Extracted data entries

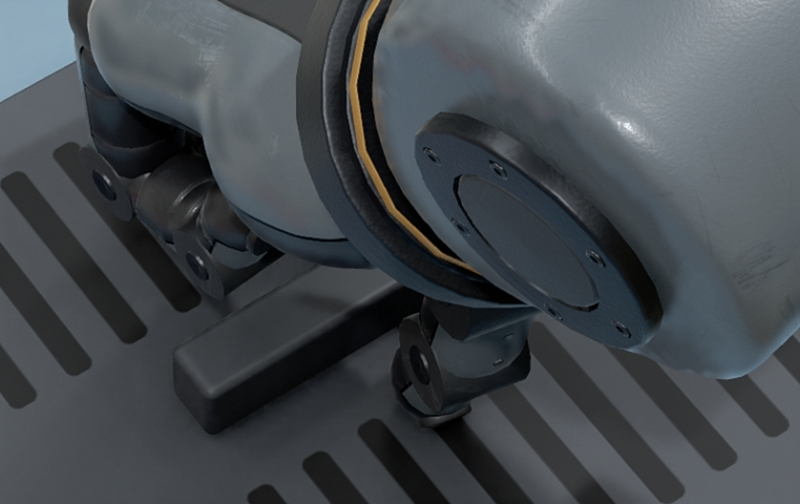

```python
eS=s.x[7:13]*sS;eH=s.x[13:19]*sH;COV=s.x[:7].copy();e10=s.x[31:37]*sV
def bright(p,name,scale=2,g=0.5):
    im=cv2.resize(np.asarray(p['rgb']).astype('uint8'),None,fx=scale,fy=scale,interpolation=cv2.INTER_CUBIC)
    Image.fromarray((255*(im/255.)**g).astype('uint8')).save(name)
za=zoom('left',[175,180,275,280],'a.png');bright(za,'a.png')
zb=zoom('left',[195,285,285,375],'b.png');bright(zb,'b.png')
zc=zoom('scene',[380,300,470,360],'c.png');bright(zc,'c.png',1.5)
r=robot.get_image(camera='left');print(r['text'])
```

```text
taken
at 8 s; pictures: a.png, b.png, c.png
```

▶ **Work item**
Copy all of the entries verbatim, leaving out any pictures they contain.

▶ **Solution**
```python
eS=s.x[7:13]*sS;eH=s.x[13:19]*sH;COV=s.x[:7].copy();e10=s.x[31:37]*sV
def bright(p,name,scale=2,g=0.5):
    im=cv2.resize(np.asarray(p['rgb']).astype('uint8'),None,fx=scale,fy=scale,interpolation=cv2.INTER_CUBIC)
    Image.fromarray((255*(im/255.)**g).astype('uint8')).save(name)
za=zoom('left',[175,180,275,280],'a.png');bright(za,'a.png')
zb=zoom('left',[195,285,285,375],'b.png');bright(zb,'b.png')
zc=zoom('scene',[380,300,470,360],'c.png');bright(zc,'c.png',1.5)
r=robot.get_image(camera='left');print(r['text'])
```

```text
taken
at 8 s; pictures: a.png, b.png, c.png
```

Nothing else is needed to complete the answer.